Cranberry Turkey Cutlets Recipe
- 1 cup thinly sliced onion
- 2 teaspoons canola oil
- 2 cups dried cranberries
- 2 cups orange juice
- 1-1/2 teaspoons balsamic vinegar
- 6 turkey cutlets (1/2-inch thick and 4 ounces each )
- 1/2 teaspoon salt
- 1/2 teaspoon pepper
- 1. In a large skillet, saute onion in oil for about 6 minutes or until lightly browned. Stir in the cranberries, orange juice and vinegar. Bring to a boil over medium heat; cook and stir until sauce begins to thicken. Set aside.

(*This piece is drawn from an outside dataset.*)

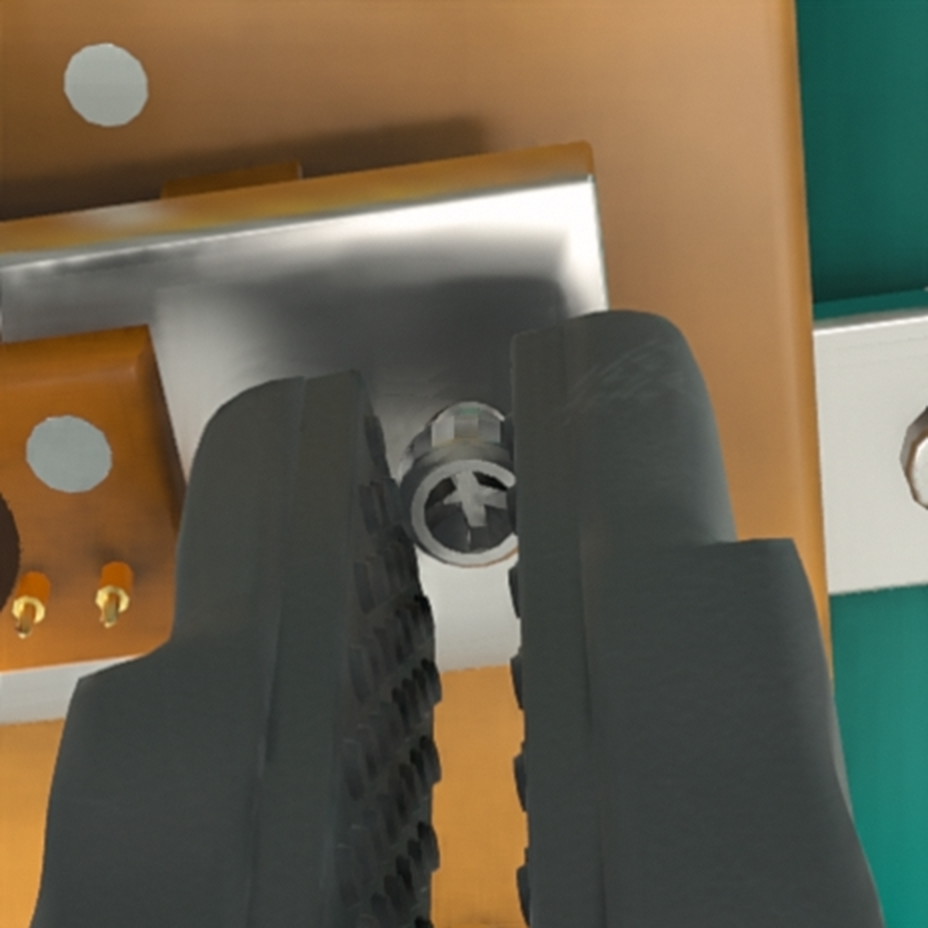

- 2. Sprinkle turkey cutlets with salt and pepper. Using long-handled tongs, moisten a paper towel with cooking oil and lightly coat the grill rack. Prepare grill for indirect heat using a drip pan.

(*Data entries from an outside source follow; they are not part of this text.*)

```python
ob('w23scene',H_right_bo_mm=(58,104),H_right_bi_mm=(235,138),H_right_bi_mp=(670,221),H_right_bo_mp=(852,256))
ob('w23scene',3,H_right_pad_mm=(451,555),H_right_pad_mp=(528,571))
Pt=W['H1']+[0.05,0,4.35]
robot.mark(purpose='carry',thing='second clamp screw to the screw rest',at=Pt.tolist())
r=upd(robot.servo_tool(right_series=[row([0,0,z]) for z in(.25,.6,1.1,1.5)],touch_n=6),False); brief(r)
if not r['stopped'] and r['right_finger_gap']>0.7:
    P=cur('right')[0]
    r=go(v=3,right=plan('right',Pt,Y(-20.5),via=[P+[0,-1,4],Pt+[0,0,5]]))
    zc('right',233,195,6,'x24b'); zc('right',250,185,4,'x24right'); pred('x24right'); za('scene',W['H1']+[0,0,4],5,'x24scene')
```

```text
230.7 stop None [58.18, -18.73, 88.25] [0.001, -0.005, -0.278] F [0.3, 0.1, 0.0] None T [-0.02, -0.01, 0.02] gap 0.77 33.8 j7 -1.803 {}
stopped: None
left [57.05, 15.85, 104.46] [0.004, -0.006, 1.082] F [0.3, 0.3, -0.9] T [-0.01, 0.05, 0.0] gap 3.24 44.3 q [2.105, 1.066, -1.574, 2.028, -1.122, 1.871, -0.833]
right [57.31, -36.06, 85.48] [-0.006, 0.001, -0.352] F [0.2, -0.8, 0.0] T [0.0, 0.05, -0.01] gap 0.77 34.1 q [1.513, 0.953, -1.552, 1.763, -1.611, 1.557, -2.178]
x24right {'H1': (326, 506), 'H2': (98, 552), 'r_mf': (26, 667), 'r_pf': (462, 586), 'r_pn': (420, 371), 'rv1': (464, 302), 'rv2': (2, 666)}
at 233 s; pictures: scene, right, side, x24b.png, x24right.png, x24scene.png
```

- 3. Place turkey over drip pan and grill, covered, over indirect medium heat for 5-6 minutes on each side or until a meat thermometer reads 170°. Top each cutlet with some of the cranberry sauce; grill 1-2 minutes longer. Serve with remaining cranberry sauce. Yield: 6 servings.
1 cutlet with 1/3 cup cranberry sauce equals 309 calories, 2 g fat (trace saturated fat, 70 mg cholesterol, 252 mg sodium, 40 g carbohydrate, 4 g fiber, 29 g protein. Diabetic Exchanges: 3 lean meat, 1-1/2 starch, 1 fruit.